Life

People Are Super Pissed About This Book A Mom Wrote About Her Son With Autism

by Andrea Frazier

The Amazon synopsis of Judith Newman's To Siri with Love describes the stories in the recently released memoir as "touching, hilarious, and illuminating." But, increasingly, people are actually incredibly upset at the author mom, who wrote the book about her son with autism. While Newman may have set out to share what life is like for a teenager whose brain works in a way that can sometimes be hard to understand — and how one family copes with that — online commenters have claimed the writing is exploitative and even abusive. And at the center of it all is the teenage Gus, a boy who has formed a relationship with Apple's smart assistant, Siri.

To Siri with Love is the book-length expansion of Newman's popular 2014 New York Times column of the same name. In that piece, Newman detailed how Siri became a "nonjudgmental friend and teacher" to her son, who was 13 at the time. Gus had discovered a "BFF" to discuss his obsessions, which included planes, trains, buses, escalators, and the weather. But aside from keeping him occupied, Newman wrote, Siri also taught Gus — who "speaks as if he has marbles in his mouth" — to have a real, two-sided conversation with the patience of a machine.

Romper has reached out to Newman's publicist for comment but has not yet received a response.

For some, though, the book, released nearly three years after its namesake column on Aug. 22, 2017, simply goes too far — well beyond enumerating the blessings of technology for someone like Gus. It has even spurred the hashtag #BoycottToSiri on social media, where critics have started questioning Newman's parenting and judgment.

One of the leading reasons people are tweeting #BoycottToSiri is because they say the book recklessly releases intimate details about Gus' life into the world, for people he knows and strangers alike to read, discuss, and judge. Twitter user Marie Porter, who describes herself as #ActuallyAutistic in her bio, proposed a "thought" exercise to help others understand her problems with Newman's book. Imagine that you are a teenager, she writes in a series of tweets, "someone distributed a sheet of paper with private information about you on it," such as your porn-watching and bathroom habits (which Newman reportedly details in her book about Gus). Now, she wrote, imagine that the person who distributed the paper is your own mother and that the "paper" is actually a New York Times bestselling book.

Well, that's exactly what's happening to Gus.

At the time that it was released, To Siri with Love received a glowing Washington Post review. Jamie Fisher lauded the memoir/essay collection as a "bracingly honest chronicle of life alongside an autistic family member." In the reviewer's estimation, the book is Newman's love letter to her son, and shows that she "has nothing but deep, wide love for Gus."

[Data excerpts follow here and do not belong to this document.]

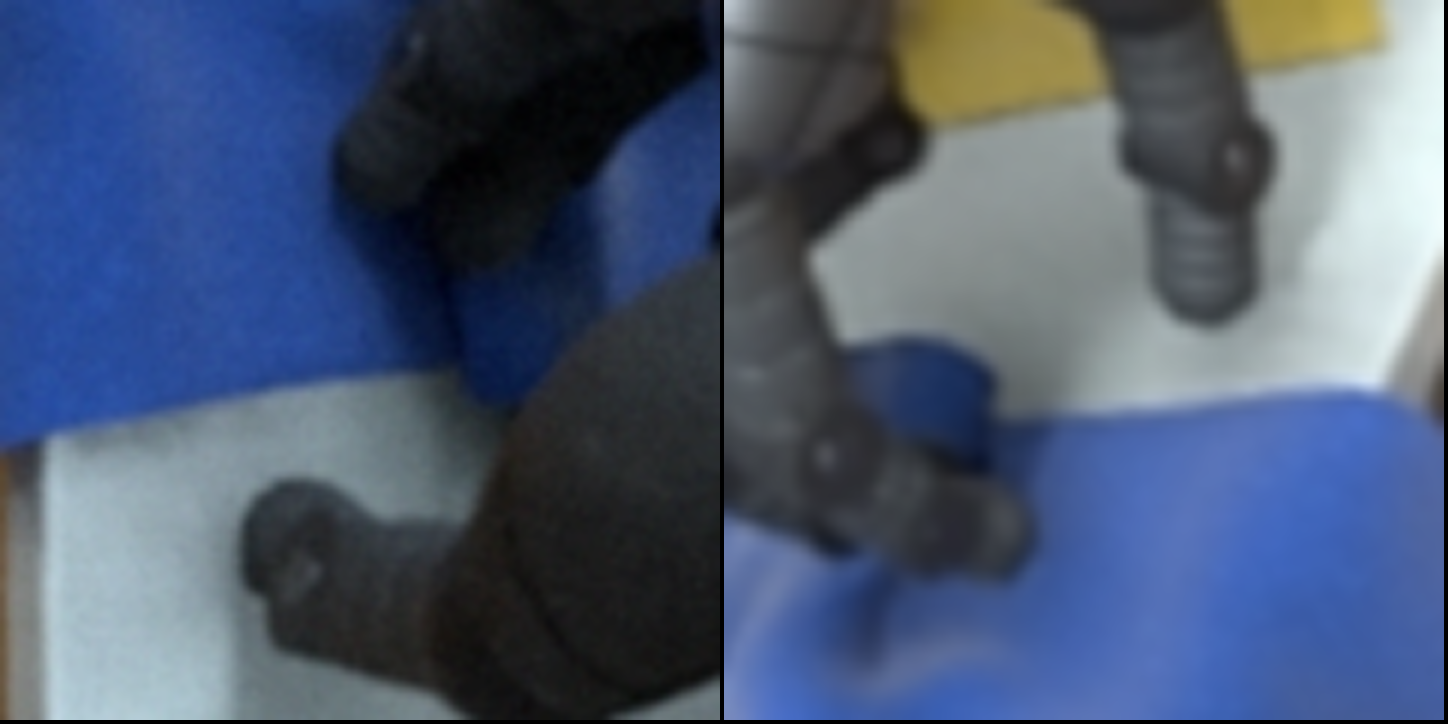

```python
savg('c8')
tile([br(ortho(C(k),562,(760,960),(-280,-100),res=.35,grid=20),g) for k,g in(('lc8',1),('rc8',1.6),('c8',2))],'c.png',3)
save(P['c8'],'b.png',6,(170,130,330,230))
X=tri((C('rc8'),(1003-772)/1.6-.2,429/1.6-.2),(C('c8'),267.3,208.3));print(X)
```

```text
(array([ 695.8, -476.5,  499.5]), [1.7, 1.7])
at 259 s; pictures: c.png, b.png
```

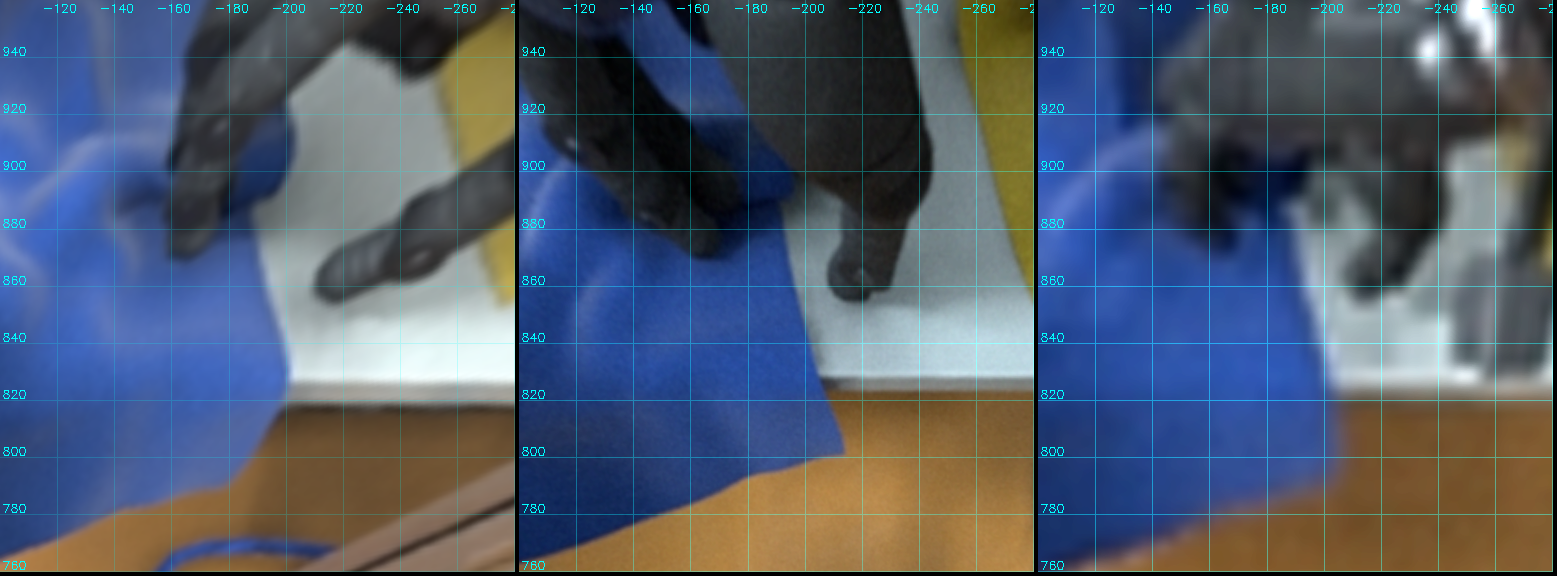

Others turning a critical eye toward its pages are not convinced. Many are especially dismayed by Newman's admission in the book that she plans to seek medical power of attorney over her son when he is an adult so that she can ensure that he will be involuntarily sterilized. Understandably, this has incensed and disturbed many readers.

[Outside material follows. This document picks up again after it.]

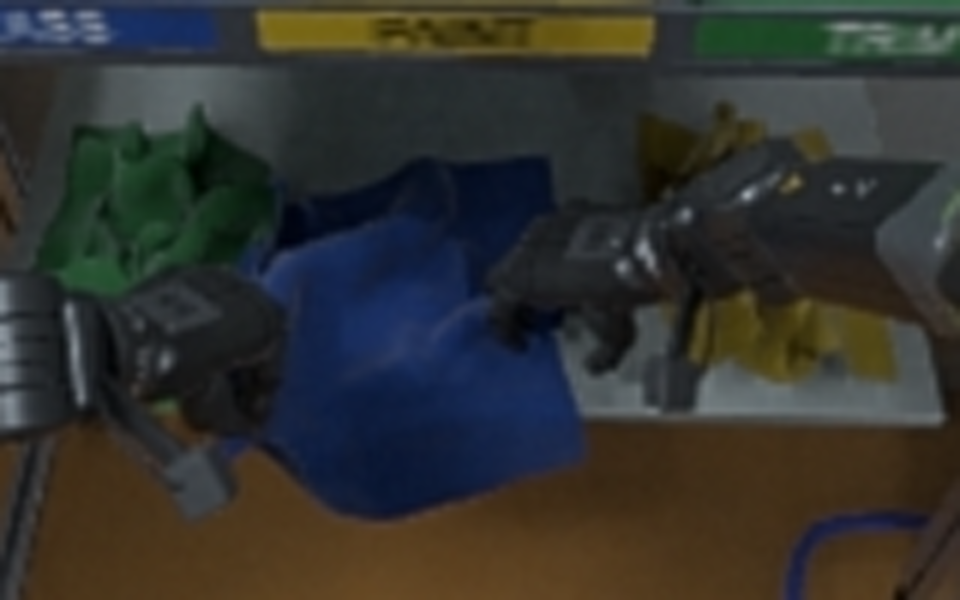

For her part, Newman said in a segment for The TODAY Show that she believes she will have done her job if a potential employer reads the book one day and decides to give Gus a chance because of it. It seems like Newman's intention was to help others understand her son, and those like him, a little bit better while at the same time illuminating what it's like to raise a son with autism. But perhaps there is also some value in maintaining his privacy and letting him share facts about himself publicly on his own terms, if that is what he chooses to do. The book's impact on the autistic community, as a whole, remains to be seen, but critics so far seem to think it's a net negative, especially when it comes to advocating for the autonomy of people with autism like Gus.